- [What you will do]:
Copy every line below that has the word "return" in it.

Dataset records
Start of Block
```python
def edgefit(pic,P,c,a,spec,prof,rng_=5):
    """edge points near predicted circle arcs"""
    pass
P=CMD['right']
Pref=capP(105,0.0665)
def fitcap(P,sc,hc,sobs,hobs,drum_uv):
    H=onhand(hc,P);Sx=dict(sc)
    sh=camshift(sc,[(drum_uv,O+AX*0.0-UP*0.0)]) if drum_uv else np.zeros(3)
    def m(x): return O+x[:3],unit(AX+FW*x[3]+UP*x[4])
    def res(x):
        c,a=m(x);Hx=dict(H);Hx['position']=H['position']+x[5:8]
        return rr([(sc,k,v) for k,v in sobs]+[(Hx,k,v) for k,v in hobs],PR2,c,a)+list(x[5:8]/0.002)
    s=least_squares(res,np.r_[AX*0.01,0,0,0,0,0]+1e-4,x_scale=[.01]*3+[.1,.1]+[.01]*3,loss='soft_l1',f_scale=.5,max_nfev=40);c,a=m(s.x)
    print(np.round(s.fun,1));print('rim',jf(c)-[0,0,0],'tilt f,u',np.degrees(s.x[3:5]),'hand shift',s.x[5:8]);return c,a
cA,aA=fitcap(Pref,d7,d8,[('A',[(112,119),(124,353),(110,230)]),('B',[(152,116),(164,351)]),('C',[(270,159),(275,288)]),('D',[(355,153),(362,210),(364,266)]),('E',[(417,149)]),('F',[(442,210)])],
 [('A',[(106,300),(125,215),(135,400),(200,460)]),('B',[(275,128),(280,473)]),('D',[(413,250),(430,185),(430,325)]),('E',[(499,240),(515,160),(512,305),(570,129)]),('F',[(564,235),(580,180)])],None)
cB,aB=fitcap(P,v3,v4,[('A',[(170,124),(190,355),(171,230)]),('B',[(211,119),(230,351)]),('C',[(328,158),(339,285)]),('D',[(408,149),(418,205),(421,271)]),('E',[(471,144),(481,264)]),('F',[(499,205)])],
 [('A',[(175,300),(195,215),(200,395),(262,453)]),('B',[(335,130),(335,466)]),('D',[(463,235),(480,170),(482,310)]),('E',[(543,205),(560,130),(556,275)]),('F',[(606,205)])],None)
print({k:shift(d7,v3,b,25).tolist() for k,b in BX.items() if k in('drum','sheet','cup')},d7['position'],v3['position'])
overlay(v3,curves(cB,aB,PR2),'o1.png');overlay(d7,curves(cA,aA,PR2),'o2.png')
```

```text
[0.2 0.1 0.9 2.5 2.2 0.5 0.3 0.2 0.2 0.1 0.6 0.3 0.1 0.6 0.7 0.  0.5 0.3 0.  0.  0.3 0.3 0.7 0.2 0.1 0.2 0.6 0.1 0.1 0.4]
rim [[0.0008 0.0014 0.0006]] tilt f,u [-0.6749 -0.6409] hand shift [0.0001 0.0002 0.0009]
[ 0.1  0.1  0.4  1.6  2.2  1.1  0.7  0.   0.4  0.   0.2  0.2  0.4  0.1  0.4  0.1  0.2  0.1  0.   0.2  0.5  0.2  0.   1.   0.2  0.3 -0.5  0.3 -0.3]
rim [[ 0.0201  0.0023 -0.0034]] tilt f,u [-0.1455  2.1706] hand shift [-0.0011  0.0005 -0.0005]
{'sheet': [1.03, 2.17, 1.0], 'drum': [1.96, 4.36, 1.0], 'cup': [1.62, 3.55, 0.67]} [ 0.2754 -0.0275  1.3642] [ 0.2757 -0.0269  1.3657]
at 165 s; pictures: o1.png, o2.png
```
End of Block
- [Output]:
    def m(x): return O+x[:3],unit(AX+FW*x[3]+UP*x[4])
        return rr([(sc,k,v) for k,v in sobs]+[(Hx,k,v) for k,v in hobs],PR2,c,a)+list(x[5:8]/0.002)
    print(np.round(s.fun,1));print('rim',jf(c)-[0,0,0],'tilt f,u',np.degrees(s.x[3:5]),'hand shift',s.x[5:8]);return c,a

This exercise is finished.